De como a minha vida seria muito mais simples se eu fosse estupidazinha

É minha convicção que devo ter sido grande cabra numa vida anterior. Digo-o com toda a serenidade, até porque ser uma grande cabra é uma valência preciosa nos tempos que correm. Let’s face it: quem não tiver instinto caprino, não se safa. Quem for mais ‘ovelhinha’ acaba mais depressa na panela. Tenho para mim que devemos evitar a panela o mais possível. Não podendo, e se for para nos comerem, que tenham trabalho, que comam cru e mastiguem. Muito.

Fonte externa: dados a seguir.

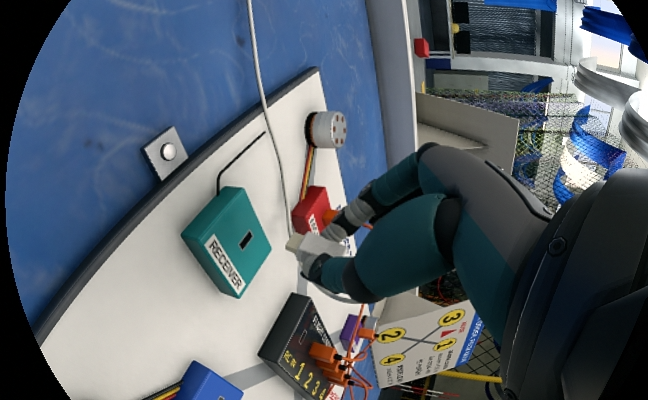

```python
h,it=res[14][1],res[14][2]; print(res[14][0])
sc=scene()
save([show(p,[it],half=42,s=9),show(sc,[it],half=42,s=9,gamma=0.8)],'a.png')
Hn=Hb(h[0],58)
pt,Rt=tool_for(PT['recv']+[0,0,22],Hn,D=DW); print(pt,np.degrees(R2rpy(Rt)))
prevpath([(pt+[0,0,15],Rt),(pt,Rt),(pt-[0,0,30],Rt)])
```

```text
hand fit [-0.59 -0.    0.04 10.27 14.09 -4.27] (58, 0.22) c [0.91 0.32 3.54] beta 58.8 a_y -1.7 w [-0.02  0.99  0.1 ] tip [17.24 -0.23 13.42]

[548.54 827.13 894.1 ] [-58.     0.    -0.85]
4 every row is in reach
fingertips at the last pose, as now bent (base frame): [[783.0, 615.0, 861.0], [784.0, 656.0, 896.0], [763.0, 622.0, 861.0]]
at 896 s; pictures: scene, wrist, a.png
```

E se puderem engasgar-se no final, tanto melhor.

Seguramente umas duas ou três pessoas poderão dizer que sou uma grande cabra na vida actual, mas gosto de pensar que é a inveja que as move nessas suas delirantes e totalmente infundadas cogitações. Não sou mais cabra do que o próximo, não gosto é que façam de mim parvinha. De mim, ou de outrém, e que esteja a ver. Eu, quando embirro com alguma coisa, é verdade que não largo até me fartar. Andava aqui com uma embirração de estimação, mas a coisa era só na base do pessoal e vá, mesmo na base da mariquice. Agora, quando a coisa passa para o plano profissional e eu assisto a coisas que despertam o Robin Hood em mim, saiam de baixo. Que é muito feio andar a fazer queixinhas de quem não está presente para se defender. Tal como é feio tentar capitalizar simpatias com lagrimazinhas de crocodilo. Há pessoas que têm memória curta, e não percebem que as coisas que semeamos, mais cedo ou mais tarde havemos de colhemo-las, mesmo que soltemos ratinhos na seara do vizinho para estragar a espiga. Há que aceitar críticas com naturalidade, e pensar que, se no-las fazem, é porque se calhar as merecemos... não sei, digo eu.

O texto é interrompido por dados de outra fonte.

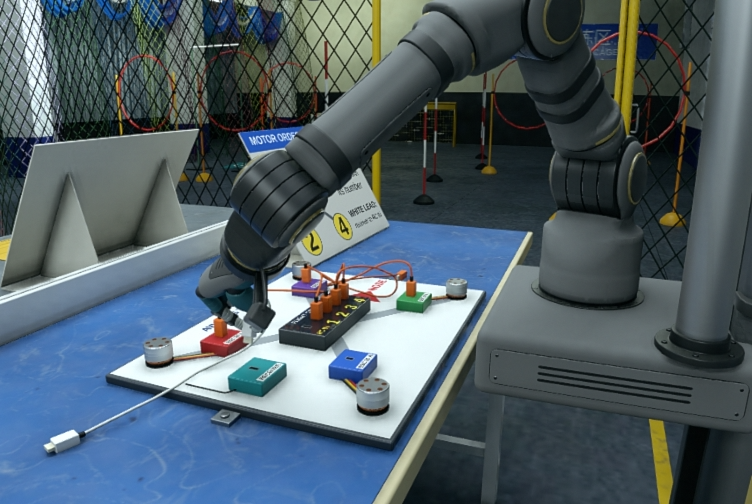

Por isso, jovem criatura calculista, sim tu, com o enormous umbigo, voz estridente, e saco lacrimal sensível, é melhor andares fina, que eu já te topei há muito tempo. E, ou fazes as coisas bem feitas, de modo que eu não veja, ou, se continuas com a merda das bocas sobre outras pessoas que não estão presentes, ainda me chateio e ainda te mostro a razão para a minha pedra tumular rezar um dia ‘à mãe de todas as cabras: os colegas difamados sentirão a tua falta’.

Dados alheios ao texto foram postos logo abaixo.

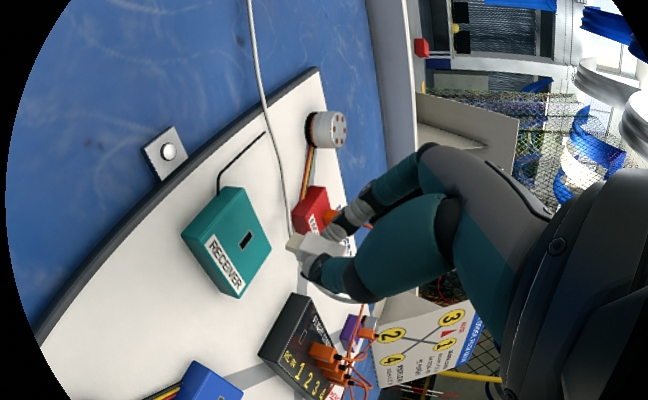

(hum...relendo o meu texto, parece que também estou a fazer queixinhas de alguém que não está presente. Bolas! Isto estraga a minha argumentação toda.... Mas não faz, mal, admitamos que eu posso fazê-lo porque o meu motivo é puro. Não pega, pois não? Então admitamos que eu o posso fazer porque o blogue é meu. That should solve it!)